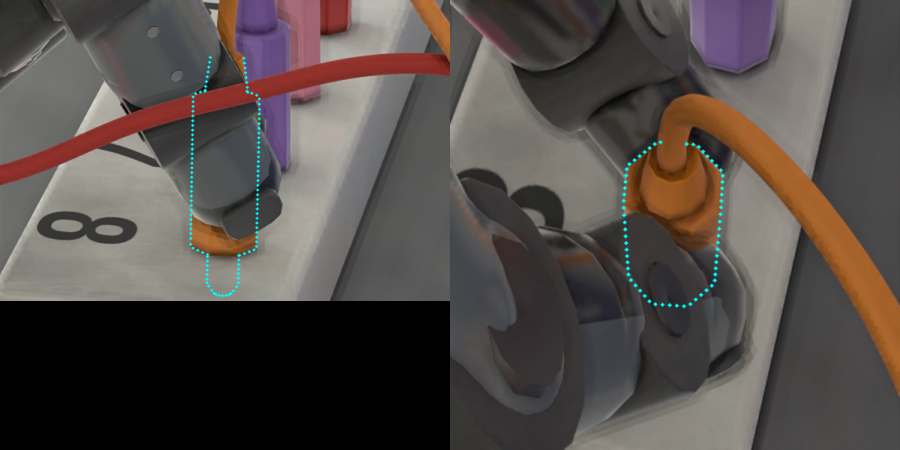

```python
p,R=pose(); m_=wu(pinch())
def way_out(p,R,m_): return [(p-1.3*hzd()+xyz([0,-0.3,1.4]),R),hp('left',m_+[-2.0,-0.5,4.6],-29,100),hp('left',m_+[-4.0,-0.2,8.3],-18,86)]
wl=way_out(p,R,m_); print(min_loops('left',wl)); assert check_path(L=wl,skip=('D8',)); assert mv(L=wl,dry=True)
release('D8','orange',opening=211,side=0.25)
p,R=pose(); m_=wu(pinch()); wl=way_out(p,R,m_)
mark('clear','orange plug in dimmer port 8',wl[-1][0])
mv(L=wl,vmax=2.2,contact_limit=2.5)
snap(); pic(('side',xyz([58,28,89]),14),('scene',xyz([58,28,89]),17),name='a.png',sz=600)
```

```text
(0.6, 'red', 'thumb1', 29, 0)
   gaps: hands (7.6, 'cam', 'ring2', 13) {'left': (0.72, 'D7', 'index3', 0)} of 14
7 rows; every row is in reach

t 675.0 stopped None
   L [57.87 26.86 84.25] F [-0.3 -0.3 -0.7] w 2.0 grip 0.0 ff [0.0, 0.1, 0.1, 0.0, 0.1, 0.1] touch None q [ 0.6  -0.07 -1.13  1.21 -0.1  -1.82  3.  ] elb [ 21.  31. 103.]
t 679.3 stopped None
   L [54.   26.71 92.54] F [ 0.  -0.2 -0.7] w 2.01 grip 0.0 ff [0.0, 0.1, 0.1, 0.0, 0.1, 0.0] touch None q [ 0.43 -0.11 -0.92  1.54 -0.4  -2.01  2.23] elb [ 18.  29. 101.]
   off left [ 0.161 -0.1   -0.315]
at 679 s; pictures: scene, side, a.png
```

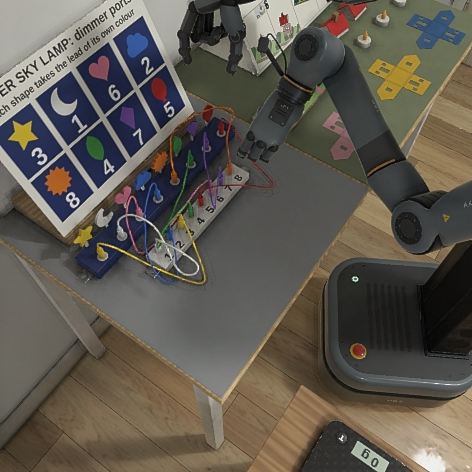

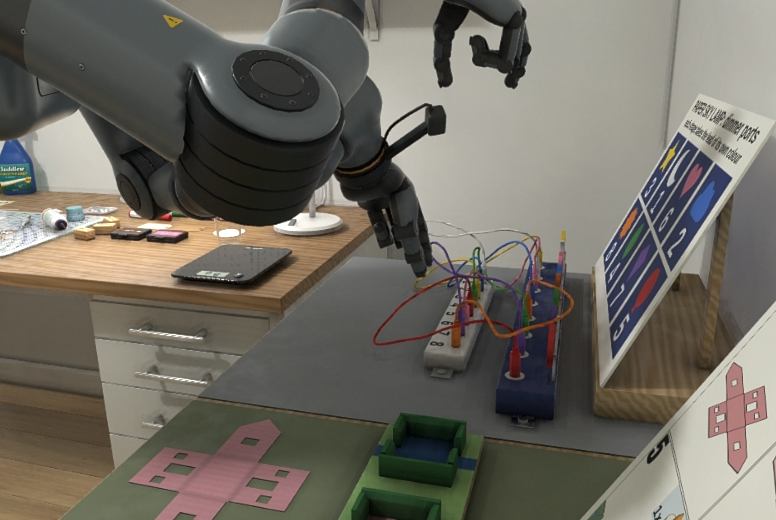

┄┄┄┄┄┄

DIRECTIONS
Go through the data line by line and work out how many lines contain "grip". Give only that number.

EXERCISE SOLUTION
2